Lettre de Lucien Bouchard à Alice Lévesque: «Je n’escompte pas la disparition du PQ»

«Il ne m’appartient pas, pas plus qu’à quiconque, de décréter la mort d’un parti, mais aux électeurs», réplique Lucien Bouchard. 
Photo: Valérian Mazataud Le Devoir «Il ne m’appartient pas, pas plus qu’à quiconque, de décréter la mort d’un parti, mais aux électeurs», réplique Lucien Bouchard. 

Chère Madame Lévesque,

Alors que nous nous apprêtons à souligner le 100e anniversaire de naissance de votre regretté frère René, j’aurais souhaité que, justement, tout ceci puisse se faire dans la plus belle des fraternités. Croyez-moi, cela m’attriste de vous savoir en colère, et si je puis l’apaiser le moindrement avec ces quelques mots, j’entreprends à mon tour de vous les écrire.

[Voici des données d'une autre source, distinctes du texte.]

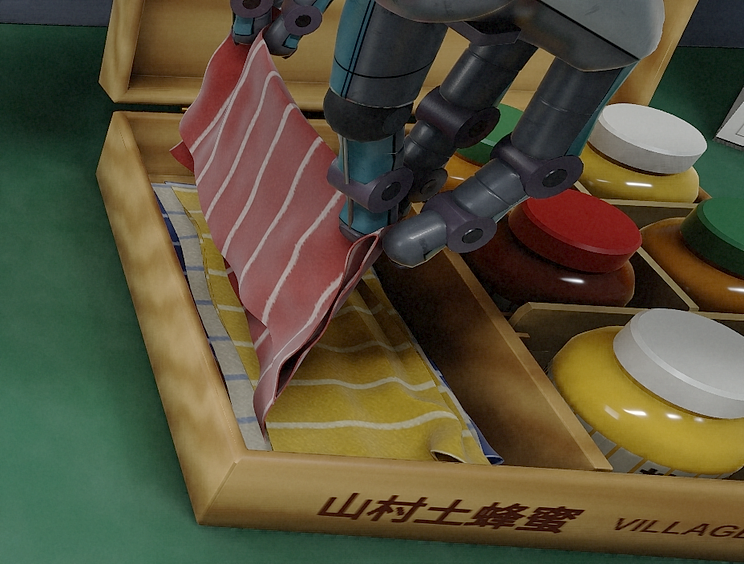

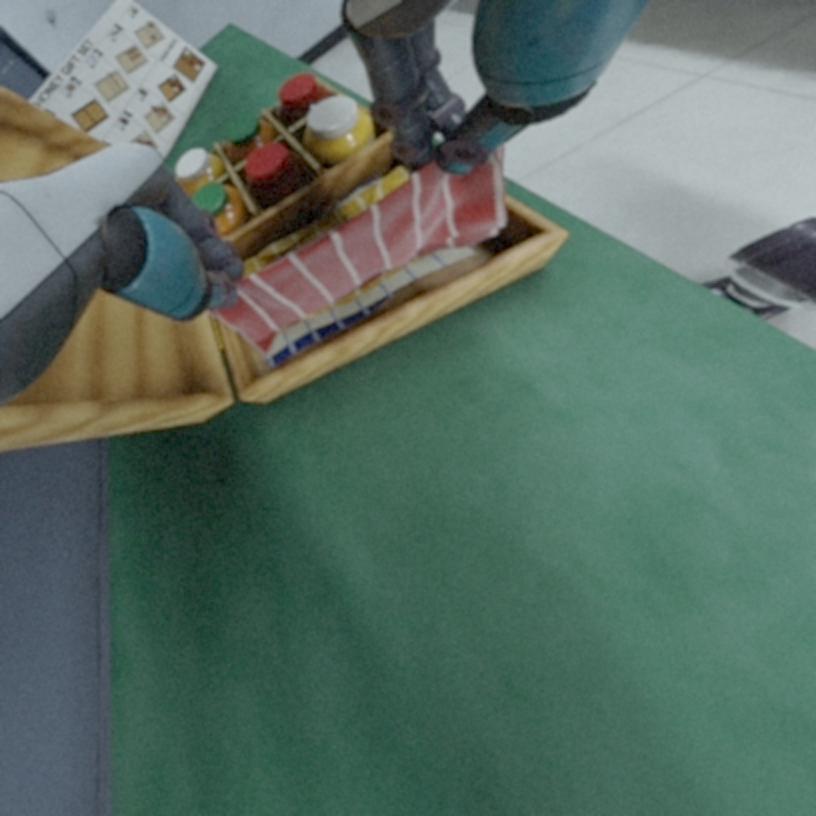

Dans votre lettre, vous m’invitiez à faire preuve de plus de rigueur et d’équilibre dans l’évaluation d’un élément central de l’héritage de votre frère, soit le véhicule politique qu’il a créé, le Parti québécois (PQ). En vérité, personne ne peut contester le rôle fondamental qu’a joué ce parti dans notre histoire récente. Cela est tellement important que c’en est acquis.

Oui, au cours d’un récent entretien, j’ai eu des mots durs pour plus d’une formation politique, dont le Parti québécois, tout en en ayant aussi de bons. J’ai mis en garde contre les prédictions trop rapides en disant « qui connaît l’avenir », « riche de tous les possibles ». J’ai réitéré que l’indépendance est une « nécessité politique », que « le rêve est toujours là ». J’ai dit clairement que « je n’escompte pas la disparition du PQ ». C’est l’intégralité de mes propos — dans une entrevue qui, à l’écran, fait plus de vingt minutes — qui forment un tout beaucoup plus nuancé que ce qu’ont pu définir quelques manchettes ou que voudront faire croire ceux qui font encore, activement, de la politique partisane.

La lettre d'Alice Lévesque

Monsieur Bouchard, je suis en colère

C’est aussi la mémoire du grand démocrate qu’était votre frère qui m’anime lorsque je dis, au sujet du véhicule qu’est le Parti québécois, que « si » — et j’insiste, « si » — les gens n’en veulent plus, on devra en choisir un autre. Nous savons bien que M. Lévesque allait plus loin, en distinguant fortement les idées des partis, et en appelant ces derniers « à inclure dans leurs statuts une clause prévoyant qu’il[s] disparaîtr[ont] au bout d’un certain temps », évoquant même l’idée que ce soit aussi court qu’une génération. À ce compte, je l’admets, le Parti libéral serait probablement mort et enterré depuis fort longtemps. À dix et seize ans d’existence, la Coalition avenir Québec (CAQ) et Québec solidaire (QS) entreraient presque déjà dans leur fin de vie utile.

La vérité, c’est qu’il ne m’appartient pas, pas plus qu’à quiconque, de décréter la mort d’un parti, pas davantage que sa survie, mais aux électeurs. C’est ce que j’ai exprimé. Pour le reste, nous aurons une petite partie de la réponse en octobre, mais encore là, elle ne saurait être définitive.

Quant à moi, en prenant bonne note de vos commentaires, j’entends m’efforcer de rendre hommage à votre frère à la hauteur de sa mémoire, de son héritage et de ce qu’il mérite plus que tout. Vous le reconnaissez, j’estime et j’aime votre frère.

Avec, à mon tour, mes salutations respectueuses.